NC State University is seeking commercial partners to commercialize novel molecules which inhibit both TRYPV-1 and Janus Kinase to treat chronic pain and itch .
Chronic itch and pain can be debilitating for many people worldwide and share many common physiological pathways. Current itch management strategies involve corticosteroid creams, antibacterials or local anesthetics. If these treatments are not successful, medications to treat nerve pain are used such as Lyrica (pregabalin) or Neurontin (gabapentin), together with an antidepressant or nerve block. Chronic pain that is not responsive to over the counter medication can be treated with certain types of antidepressant, muscle relaxants, anti-seizure medication and opioid based drugs. All of these medications have side effects and opioid addiction has become an epidemic in the United States. In fact, the US Centers for Disease Control and Prevention recently reported that 91 Americans die a day from opioid dependence, totaling 33,000 deaths in 2015 – more than any year on record. Such drugs now kill more Americans than guns or car accidents. One of the newer therapies designed to target chronic itch and pain by reducing inflammation are Janus Kinase inhibitors (Jakinibs) which exert their effect by have their effect by reduction of signal transduction after binding of cytokines, such as IL-31, to their receptors. These molecules are proposed for the treatment of cancer and inflammatory diseases, such as atopic dermatitis (AD). The JAK inhibitor oclacitinib is currently approved for the treatment of lesions and pruritus in dogs with AD while tofacitinib is approved/under clinical development for human rheumatoid arthritis and inflammation and pruritus associated with atopic dermatitis and psoriasis.
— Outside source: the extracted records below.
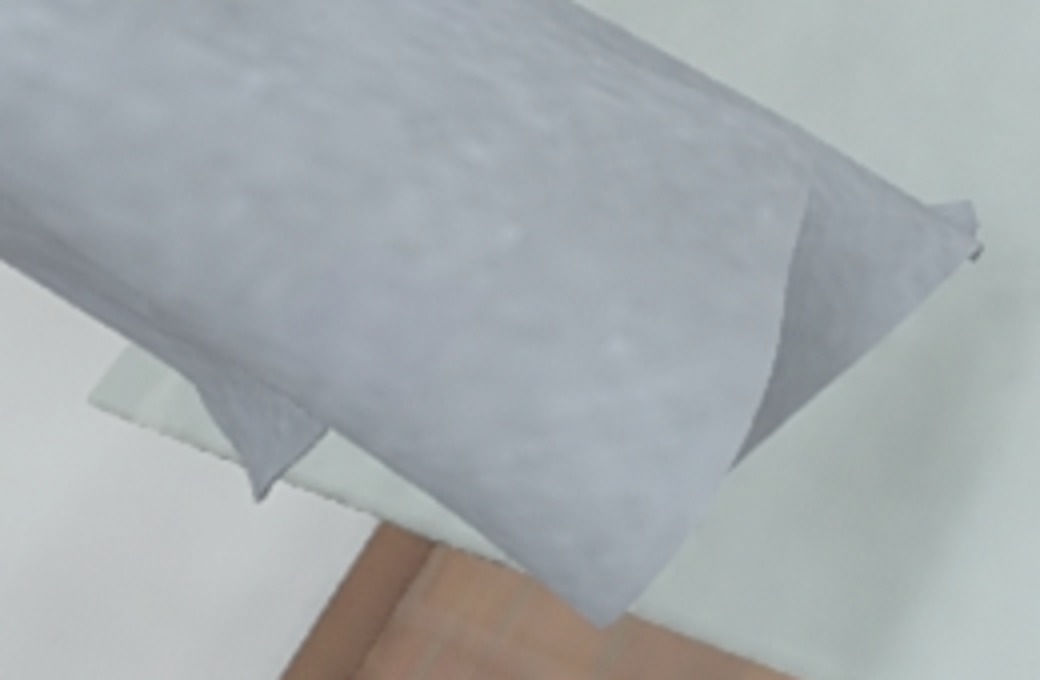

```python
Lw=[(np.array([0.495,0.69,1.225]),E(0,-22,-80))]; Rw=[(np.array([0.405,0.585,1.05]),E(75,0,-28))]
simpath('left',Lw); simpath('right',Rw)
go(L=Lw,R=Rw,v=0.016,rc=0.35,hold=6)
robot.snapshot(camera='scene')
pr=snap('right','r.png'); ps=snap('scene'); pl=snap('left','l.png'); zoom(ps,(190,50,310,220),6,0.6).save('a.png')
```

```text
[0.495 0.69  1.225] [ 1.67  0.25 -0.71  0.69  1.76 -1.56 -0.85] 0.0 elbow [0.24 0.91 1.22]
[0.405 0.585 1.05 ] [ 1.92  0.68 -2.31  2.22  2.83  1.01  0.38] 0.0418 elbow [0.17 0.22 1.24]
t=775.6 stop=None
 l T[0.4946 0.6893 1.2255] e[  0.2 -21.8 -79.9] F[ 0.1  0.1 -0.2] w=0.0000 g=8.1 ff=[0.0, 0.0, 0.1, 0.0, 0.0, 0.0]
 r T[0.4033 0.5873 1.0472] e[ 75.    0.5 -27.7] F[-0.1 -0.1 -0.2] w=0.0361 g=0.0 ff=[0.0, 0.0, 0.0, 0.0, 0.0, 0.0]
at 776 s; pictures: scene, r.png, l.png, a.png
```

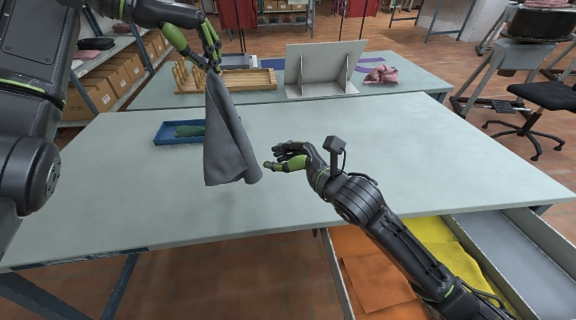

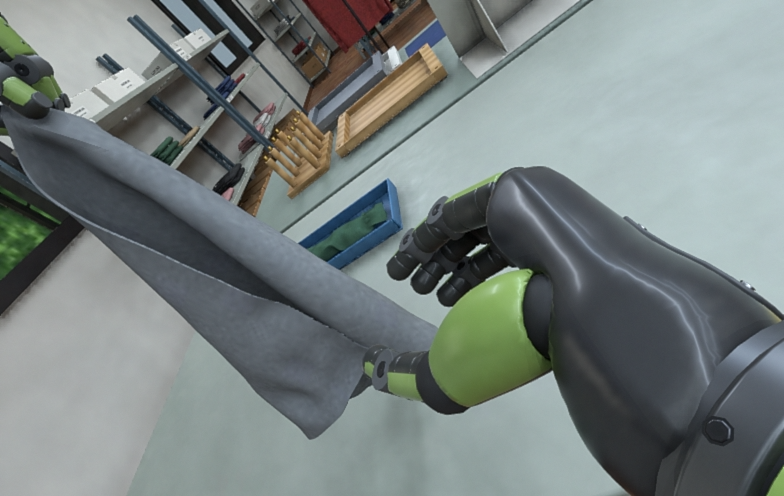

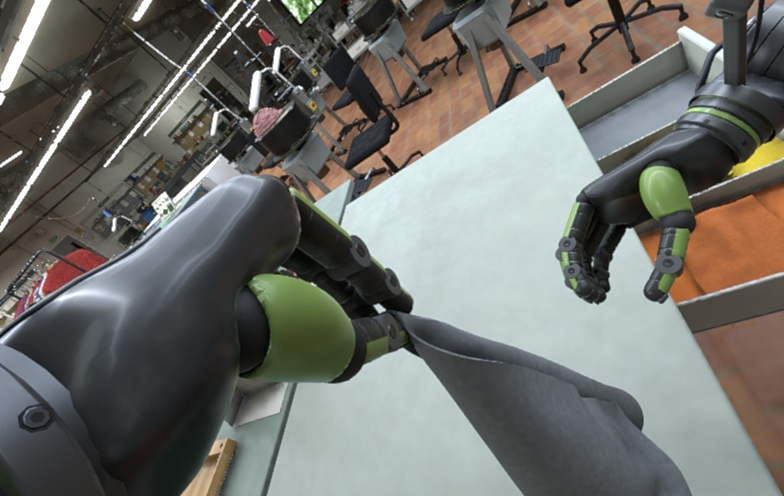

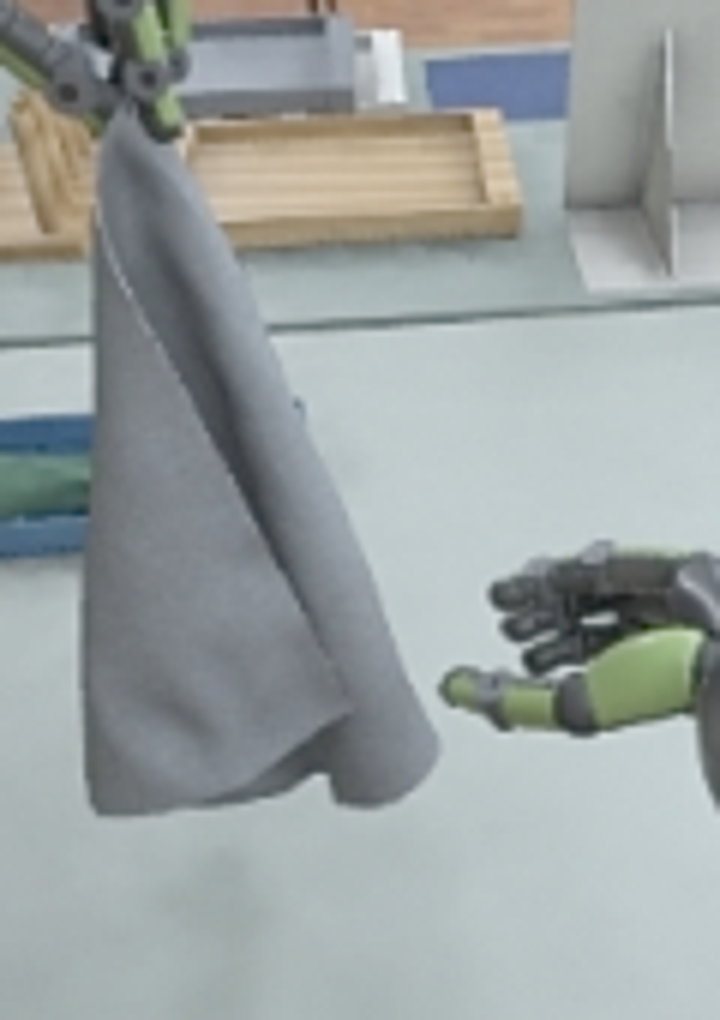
Researchers at NC State University have identified that there is a much more comprehensive relief of itch by JAK inhibitors, mediated through TRPV1-receptors. In addition to itch inhibition, the reduced response to capsaicin by JAK inhibitors indicates an extension of possible benefit in attenuating pain transduction via TRPV1, as already documented in patients with rheumatoid arthritis. Based on this information, the inventors have designed a set of drug candidates that are likely to inhibit both Janus Kinase and TRPV-1 receptor activity with broader and more effective pain relieving properties.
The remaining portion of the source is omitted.